- She was a descendant of American Revolutionary War hero Paul Revere.
- A dyed-in-the-wool Yankee, she always maintained that the photocopy of her alleged Communist Party registration card produced by HUAC as "proof" of her "subversive activities," which bore no signature, was a "plant".
- Revere's Oscar statuette sold for $89,625 on November 7, 2009, when it was auctioned by Heritage Auctions.
- Was considered for the part of Ma Bailey in It's a Wonderful Life (1946), but Beulah Bondi was cast instead.

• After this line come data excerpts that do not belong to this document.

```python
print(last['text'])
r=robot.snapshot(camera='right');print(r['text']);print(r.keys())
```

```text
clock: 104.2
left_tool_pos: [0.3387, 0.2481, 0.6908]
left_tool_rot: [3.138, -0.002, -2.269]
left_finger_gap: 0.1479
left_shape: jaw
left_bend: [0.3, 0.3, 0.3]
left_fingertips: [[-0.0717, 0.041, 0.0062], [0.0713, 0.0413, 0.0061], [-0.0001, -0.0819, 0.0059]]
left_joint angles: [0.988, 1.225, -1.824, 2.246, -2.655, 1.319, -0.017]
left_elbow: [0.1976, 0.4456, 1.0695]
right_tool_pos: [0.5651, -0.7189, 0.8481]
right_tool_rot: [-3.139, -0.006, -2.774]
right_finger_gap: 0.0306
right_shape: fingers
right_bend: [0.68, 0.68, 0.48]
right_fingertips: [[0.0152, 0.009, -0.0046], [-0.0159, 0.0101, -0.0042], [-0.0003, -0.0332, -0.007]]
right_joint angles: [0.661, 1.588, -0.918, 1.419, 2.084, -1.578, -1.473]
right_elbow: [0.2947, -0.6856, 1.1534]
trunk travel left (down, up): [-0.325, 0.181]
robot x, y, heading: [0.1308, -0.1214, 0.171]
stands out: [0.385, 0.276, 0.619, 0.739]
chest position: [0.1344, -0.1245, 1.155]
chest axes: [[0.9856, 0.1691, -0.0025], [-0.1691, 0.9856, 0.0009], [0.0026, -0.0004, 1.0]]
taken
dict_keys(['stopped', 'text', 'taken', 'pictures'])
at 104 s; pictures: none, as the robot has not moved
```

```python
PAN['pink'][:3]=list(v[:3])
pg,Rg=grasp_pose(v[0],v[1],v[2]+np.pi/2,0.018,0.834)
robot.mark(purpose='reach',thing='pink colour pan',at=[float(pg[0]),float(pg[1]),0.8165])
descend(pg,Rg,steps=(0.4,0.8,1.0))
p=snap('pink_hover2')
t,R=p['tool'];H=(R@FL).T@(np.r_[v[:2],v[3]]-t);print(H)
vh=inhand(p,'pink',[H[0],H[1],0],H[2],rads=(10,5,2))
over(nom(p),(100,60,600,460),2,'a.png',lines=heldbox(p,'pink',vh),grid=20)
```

- Won Broadway's 1960 Tony Award as Best Supporting or Featured Actress (Dramatic) for Lillian Hellman's "Toys in the Attic".
- Was once treasurer of the Screen Actors Guild.
- Was the 25th actress to receive an Academy Award; she won the Best Supporting Actress Oscar for National Velvet (1944) at The 18th Academy Awards on March 7, 1946.
- She was blacklisted in 1951.
- The widow of actor/writer/director Samuel Rosen, who directed her on Broadway in a production of "As You Like It."
- Along with her Oscar statuette, Revere's Tony award for Toys in the Attic was also sold by Heritage Auctions for $2,987.50 (November 7, 2009).
- Was in three Oscar Best Picture nominees: The Song of Bernadette (1943), Gentleman's Agreement (1947) and A Place in the Sun (1951), with Gentleman's Agreement the only winner.
- Brought back to movies by Otto Preminger, who had a long record of helping victims of the blacklist.
- Biography in "Actresses of a Certain Character: Forty Familiar Hollywood Faces from the Thirties to the Fifties" by Axel Nissen.
- Played the mother of Gregory Peck and John Garfield in their 1947 Best Actor Oscar-nominated performances; in Gentleman's Agreement (1947) and Body and Soul (1947). Both actors lost the award to Ronald Colman for A Double Life (1947).
- Mentioned in She-Wolf in Hollywood: The Story of Maria Ouspenskaya as one of Ouspenskaya's acting students.
- She has appeared in three films that have been selected for the National Film Registry by the Library of Congress as being "culturally, historically or aesthetically" significant: National Velvet (1944), Gentleman's Agreement (1947) and A Place in the Sun (1951).
- Is one of 22 Oscar-winning actresses to have been born in the state of New York. The others are Alice Brady, Teresa Wright, Celeste Holm, Claire Trevor, Judy Holliday, Shirley Booth, Susan Hayward, Patty Duke, Anne Bancroft, Barbra Streisand, Jane Fonda, Lee Grant, Beatrice Straight, Whoopi Goldberg, Mercedes Ruehl, Marisa Tomei, Mira Sorvino, Susan Sarandon, Jennifer Connelly, Melissa Leo and Anne Hathaway.